Где-то наверху одиноко тявкает карабин Пророка. И сразу после этого слышится гром его шагов: хромоножка двинулся ко второй огневой позиции. Правильно, мужик.
Пули взвизгивают, пробивая металлическую шкуру «Скадовска». Слева от меня коротко рыкает «Кабан». Ну, Клещу-то в его прицел куда виднее, кто к нам подобрался…
Вдруг в отдалении слышится знакомое: «даг»! Сердце пропускает удар. В краткий миг пролетает мысль: «Все пропало! Теперь шансов нет».
Снаряд гаусс-пушки рвет борт «Скадовска», как консервную банку. Грохот такой, что уши закладывает. Вижу, как взрывная волна отшвыривает Клеша. Темный сталкер лежит неподвижно, приложившись затылком к шпангоуту.
«Жив?!» — ору я ему. «…мать», — доносится в ответ. Зашевелился, слава Богу… тянется к «Кабану».
Трюм наполняется облаками мельчайшей ржавой взвеси, потревоженной взрывом. Стрекоза кашляет. «Ты как там, жива?» — «Что со мной сделается…»
Наверху Пророк дважды стреляет по бандитам.
Ага. Вот они. Совсем рядом. Кажется, подошел и мой черед…
И тут черное небо над кораблем прорезает дымная трасса… вторая… третья… Взрывы густо покрывают то место, откуда нас только что поливали свинцом. Болото превращается в огненный ад. Два «Кашалота» проносятся над «Скадовском», щедро сгружая боезапас по группе Лобана. Кажется, весь Затон взметывается в воздух, камыши и осока разлетаются салютом, гейзеры грязи бьют в небо.
Р-ра! Р-ра! Р-ра! Р-ра-а-а-а!
Нам повезло. Мы будем жить.
— Мы будем жить, — говорит мне Стрекоза.
— Точно. Только отвернись на секундочку. Тогда я точно выживу…

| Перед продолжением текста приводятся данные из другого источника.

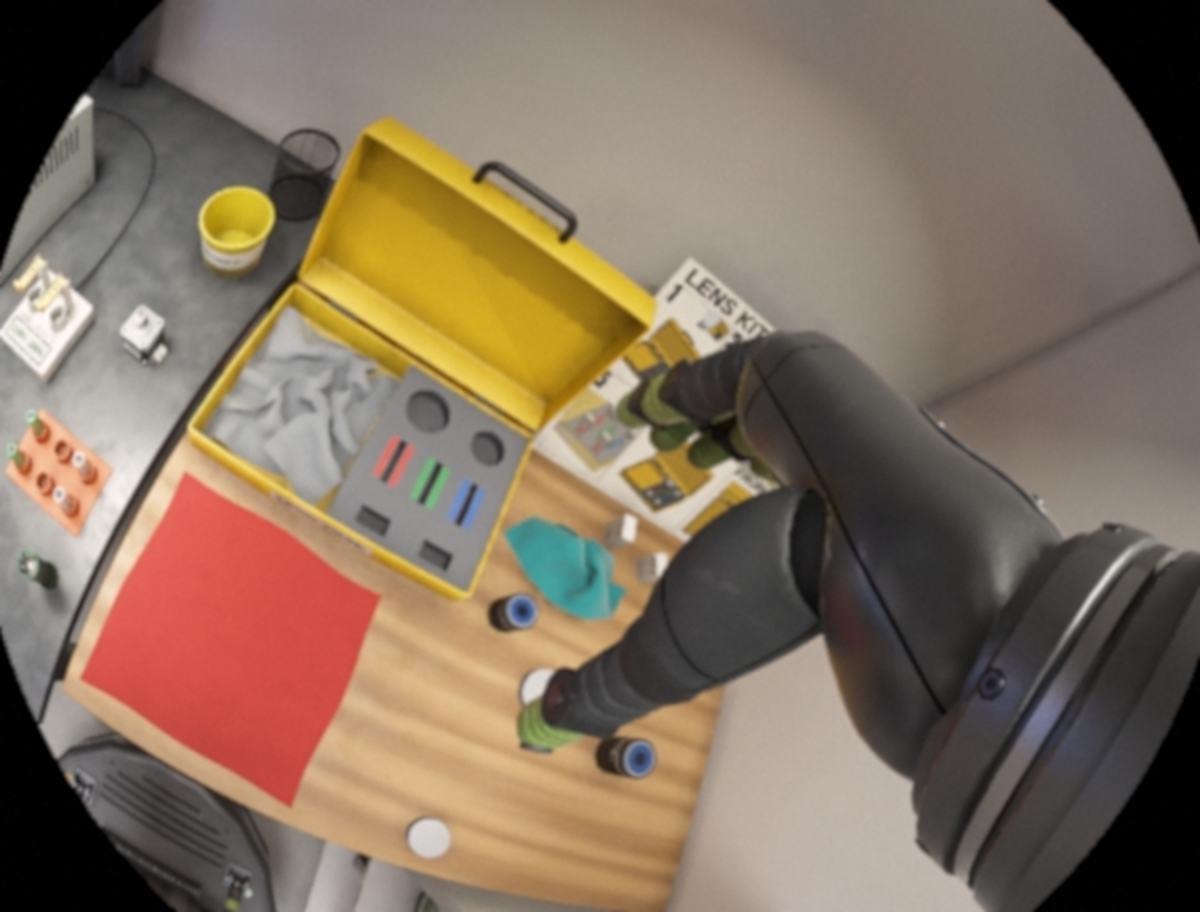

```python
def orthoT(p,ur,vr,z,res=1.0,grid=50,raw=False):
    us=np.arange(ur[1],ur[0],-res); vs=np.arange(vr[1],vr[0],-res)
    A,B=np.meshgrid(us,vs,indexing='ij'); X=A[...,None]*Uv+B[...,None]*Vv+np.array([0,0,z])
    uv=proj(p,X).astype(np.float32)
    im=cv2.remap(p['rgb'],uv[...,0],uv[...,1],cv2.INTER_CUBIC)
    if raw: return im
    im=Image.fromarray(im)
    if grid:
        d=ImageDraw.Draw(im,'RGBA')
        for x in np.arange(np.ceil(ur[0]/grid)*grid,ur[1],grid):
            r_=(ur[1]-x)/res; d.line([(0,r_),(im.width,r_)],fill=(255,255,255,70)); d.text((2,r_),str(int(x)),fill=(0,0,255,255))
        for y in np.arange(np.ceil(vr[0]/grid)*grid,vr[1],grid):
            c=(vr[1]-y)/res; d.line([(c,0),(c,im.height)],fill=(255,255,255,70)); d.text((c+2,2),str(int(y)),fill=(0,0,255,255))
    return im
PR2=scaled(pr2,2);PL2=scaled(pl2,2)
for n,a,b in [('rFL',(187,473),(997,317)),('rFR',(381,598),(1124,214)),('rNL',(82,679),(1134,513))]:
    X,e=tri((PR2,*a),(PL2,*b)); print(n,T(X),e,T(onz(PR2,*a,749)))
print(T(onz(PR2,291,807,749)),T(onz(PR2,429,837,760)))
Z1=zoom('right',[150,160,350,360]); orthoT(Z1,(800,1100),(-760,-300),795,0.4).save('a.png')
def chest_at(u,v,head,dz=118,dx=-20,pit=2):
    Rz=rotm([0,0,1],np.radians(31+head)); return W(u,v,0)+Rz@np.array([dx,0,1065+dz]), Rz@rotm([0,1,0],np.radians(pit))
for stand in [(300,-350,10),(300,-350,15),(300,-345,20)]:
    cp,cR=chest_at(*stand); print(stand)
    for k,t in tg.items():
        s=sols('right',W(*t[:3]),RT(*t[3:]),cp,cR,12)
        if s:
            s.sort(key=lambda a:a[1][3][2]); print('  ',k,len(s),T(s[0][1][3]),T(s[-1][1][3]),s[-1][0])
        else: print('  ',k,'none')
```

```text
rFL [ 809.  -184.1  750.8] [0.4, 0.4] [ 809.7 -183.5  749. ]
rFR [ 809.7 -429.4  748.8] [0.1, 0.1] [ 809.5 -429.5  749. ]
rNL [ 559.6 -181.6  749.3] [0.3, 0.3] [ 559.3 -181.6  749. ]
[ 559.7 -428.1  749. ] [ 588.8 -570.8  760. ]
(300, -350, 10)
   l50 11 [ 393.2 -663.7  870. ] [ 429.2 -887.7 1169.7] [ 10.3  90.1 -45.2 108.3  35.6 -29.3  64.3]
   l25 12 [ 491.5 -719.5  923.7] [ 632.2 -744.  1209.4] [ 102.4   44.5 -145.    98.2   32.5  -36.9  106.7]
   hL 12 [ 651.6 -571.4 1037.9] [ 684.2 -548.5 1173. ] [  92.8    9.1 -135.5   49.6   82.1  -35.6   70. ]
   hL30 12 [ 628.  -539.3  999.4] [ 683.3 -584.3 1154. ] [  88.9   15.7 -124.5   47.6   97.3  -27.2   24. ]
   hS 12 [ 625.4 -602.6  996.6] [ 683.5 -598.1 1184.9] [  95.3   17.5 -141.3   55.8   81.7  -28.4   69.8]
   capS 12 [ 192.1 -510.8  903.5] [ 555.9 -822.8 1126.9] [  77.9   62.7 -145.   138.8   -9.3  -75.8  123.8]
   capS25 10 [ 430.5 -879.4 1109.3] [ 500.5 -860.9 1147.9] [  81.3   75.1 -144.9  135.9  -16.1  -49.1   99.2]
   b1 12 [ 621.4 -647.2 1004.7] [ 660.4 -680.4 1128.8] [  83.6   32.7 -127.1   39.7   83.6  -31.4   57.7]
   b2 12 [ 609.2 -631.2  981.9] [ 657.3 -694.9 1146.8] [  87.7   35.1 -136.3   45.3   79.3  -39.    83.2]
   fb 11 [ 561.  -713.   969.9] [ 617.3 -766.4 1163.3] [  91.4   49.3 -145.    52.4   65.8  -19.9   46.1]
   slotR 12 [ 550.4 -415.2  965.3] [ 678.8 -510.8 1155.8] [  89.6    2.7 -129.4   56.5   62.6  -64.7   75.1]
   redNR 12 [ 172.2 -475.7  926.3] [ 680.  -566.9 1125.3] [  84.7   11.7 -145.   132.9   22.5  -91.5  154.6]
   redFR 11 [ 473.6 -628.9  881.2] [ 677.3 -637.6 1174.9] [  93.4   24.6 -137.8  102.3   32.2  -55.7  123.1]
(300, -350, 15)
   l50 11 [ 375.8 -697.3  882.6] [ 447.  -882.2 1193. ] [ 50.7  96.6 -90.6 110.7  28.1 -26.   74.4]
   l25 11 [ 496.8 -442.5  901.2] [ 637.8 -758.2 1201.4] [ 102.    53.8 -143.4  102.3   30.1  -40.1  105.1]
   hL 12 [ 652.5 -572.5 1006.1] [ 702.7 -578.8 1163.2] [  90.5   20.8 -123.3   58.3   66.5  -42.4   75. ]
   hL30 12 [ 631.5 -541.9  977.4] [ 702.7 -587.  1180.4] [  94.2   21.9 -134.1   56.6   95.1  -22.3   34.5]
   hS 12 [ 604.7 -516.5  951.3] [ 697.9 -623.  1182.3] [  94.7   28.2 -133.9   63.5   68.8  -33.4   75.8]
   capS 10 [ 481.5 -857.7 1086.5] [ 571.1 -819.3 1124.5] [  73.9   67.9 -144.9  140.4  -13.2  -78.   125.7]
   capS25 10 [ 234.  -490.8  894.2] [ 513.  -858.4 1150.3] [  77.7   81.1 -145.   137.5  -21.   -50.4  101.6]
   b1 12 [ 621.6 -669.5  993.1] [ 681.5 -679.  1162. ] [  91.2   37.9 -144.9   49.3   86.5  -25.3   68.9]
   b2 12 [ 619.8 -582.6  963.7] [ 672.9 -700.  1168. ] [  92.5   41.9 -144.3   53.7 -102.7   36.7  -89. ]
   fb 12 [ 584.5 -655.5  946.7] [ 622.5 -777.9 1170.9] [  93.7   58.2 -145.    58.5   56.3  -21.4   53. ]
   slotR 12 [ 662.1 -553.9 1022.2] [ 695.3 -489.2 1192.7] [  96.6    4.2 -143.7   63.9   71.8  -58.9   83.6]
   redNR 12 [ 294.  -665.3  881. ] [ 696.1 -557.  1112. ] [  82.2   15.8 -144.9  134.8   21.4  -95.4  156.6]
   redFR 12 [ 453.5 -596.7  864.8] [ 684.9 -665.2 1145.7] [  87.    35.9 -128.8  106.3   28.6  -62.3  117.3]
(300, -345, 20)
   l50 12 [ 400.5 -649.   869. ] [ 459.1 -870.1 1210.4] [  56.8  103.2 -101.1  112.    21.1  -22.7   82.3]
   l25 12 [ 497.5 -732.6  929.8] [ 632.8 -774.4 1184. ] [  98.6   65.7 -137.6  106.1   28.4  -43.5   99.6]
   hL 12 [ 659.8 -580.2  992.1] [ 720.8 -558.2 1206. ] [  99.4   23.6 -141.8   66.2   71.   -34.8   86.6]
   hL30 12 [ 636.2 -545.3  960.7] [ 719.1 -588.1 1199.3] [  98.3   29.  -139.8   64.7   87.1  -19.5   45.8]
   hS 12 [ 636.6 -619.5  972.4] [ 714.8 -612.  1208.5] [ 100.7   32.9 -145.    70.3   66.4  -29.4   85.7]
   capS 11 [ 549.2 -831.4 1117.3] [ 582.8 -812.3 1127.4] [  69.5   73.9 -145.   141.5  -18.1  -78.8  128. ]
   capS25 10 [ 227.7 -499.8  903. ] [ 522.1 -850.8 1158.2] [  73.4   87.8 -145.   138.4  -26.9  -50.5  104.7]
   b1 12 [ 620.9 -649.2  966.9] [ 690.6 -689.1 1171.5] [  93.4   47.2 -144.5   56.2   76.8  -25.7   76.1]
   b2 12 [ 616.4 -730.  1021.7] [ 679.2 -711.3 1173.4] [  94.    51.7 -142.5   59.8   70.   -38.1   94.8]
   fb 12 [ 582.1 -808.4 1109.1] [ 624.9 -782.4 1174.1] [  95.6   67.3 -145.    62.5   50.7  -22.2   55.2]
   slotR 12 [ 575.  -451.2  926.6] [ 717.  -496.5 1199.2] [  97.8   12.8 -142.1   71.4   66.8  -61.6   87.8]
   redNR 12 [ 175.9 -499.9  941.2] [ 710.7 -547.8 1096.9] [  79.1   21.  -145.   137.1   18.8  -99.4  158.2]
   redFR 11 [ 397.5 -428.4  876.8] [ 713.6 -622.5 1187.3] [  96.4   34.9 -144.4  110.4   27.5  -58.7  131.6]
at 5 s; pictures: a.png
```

Вылезаю наружу. Горячая струя бьет в борт корабля со всей дури. Кажется мне, «Скадовск» даже сотрясается. Хо-ро-шо! До чего, ёкарный дрын, хорошо!
— А ничего он у тебя, — спокойно комментирует Стрекоза.
— Просил же отвернуться!
— А мне вот любопытно стало… Хи-хи… Мы живы остались, и теперь мне хочется дурачиться. Понял?
Обнял ее. А она — меня. Не… ну… без всякого такого… просто от полноты чувств.
* * *
За нами с Малышевым прилетели Юсси и Гард. Они счастливо отбили поисковую партию Никольского и крепко врезали Гуне. Половина шайки легла на припятский асфальт.
Когда Малышева паковали санитары, он открыл глаза и пробормотал какую-то патриотическую дребедень. Как же я тебя люблю, долбоклюй родимый. Ты уж там как-нибудь выкарабкивайся… сестре своей привет от меня передашь в славном городе Вязьме.
— Мы твое сообщение, Тим, уже в воздухе получили, — поясняла Юсси. — Ради трех французов начальство Анфора[1] подняло по тревоге два батальона. Они высадили десант на Затоне, а нам дали две новейших вертушки, каких в принципе никогда не давали. Вот что, Тим… приз для антикваров… он у тебя с собой?
Я молча отдал ей бронзовую чушку. А потом — флешку Жанны Афанасьевны.
— Вот эта штука, Баронесса, порадует Озёрского гораздо больше, чем любой приз.
— Отлично! Понимаешь слова «внебюджетное финансирование»?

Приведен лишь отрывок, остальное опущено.